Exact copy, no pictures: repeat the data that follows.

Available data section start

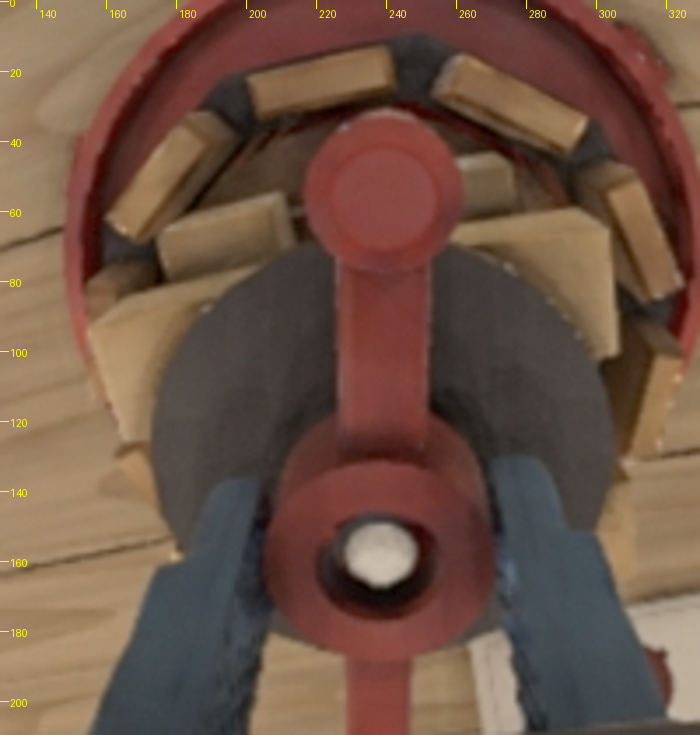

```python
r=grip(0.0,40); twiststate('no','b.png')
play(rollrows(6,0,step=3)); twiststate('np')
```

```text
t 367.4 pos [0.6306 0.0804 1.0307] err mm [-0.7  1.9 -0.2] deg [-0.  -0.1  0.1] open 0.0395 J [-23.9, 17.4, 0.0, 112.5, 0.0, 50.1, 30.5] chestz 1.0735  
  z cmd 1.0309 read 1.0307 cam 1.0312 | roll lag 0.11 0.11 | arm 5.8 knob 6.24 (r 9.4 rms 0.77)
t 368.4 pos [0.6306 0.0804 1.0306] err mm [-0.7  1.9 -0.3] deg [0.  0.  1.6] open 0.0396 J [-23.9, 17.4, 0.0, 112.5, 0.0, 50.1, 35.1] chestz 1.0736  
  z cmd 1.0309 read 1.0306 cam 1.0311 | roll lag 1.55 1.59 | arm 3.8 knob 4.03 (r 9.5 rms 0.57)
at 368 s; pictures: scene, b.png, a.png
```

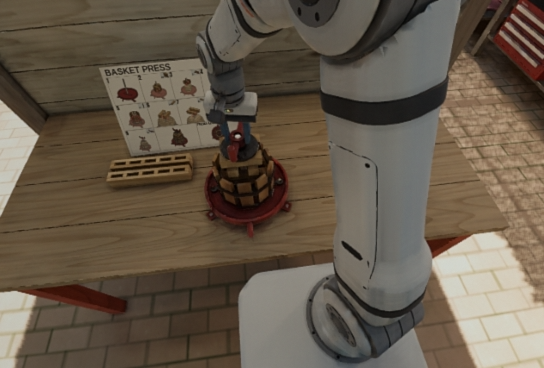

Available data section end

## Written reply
```python
r=grip(0.0,40); twiststate('no','b.png')
play(rollrows(6,0,step=3)); twiststate('np')
```

```text
t 367.4 pos [0.6306 0.0804 1.0307] err mm [-0.7  1.9 -0.2] deg [-0.  -0.1  0.1] open 0.0395 J [-23.9, 17.4, 0.0, 112.5, 0.0, 50.1, 30.5] chestz 1.0735  
  z cmd 1.0309 read 1.0307 cam 1.0312 | roll lag 0.11 0.11 | arm 5.8 knob 6.24 (r 9.4 rms 0.77)
t 368.4 pos [0.6306 0.0804 1.0306] err mm [-0.7  1.9 -0.3] deg [0.  0.  1.6] open 0.0396 J [-23.9, 17.4, 0.0, 112.5, 0.0, 50.1, 35.1] chestz 1.0736  
  z cmd 1.0309 read 1.0306 cam 1.0311 | roll lag 1.55 1.59 | arm 3.8 knob 4.03 (r 9.5 rms 0.57)
at 368 s; pictures: scene, b.png, a.png
```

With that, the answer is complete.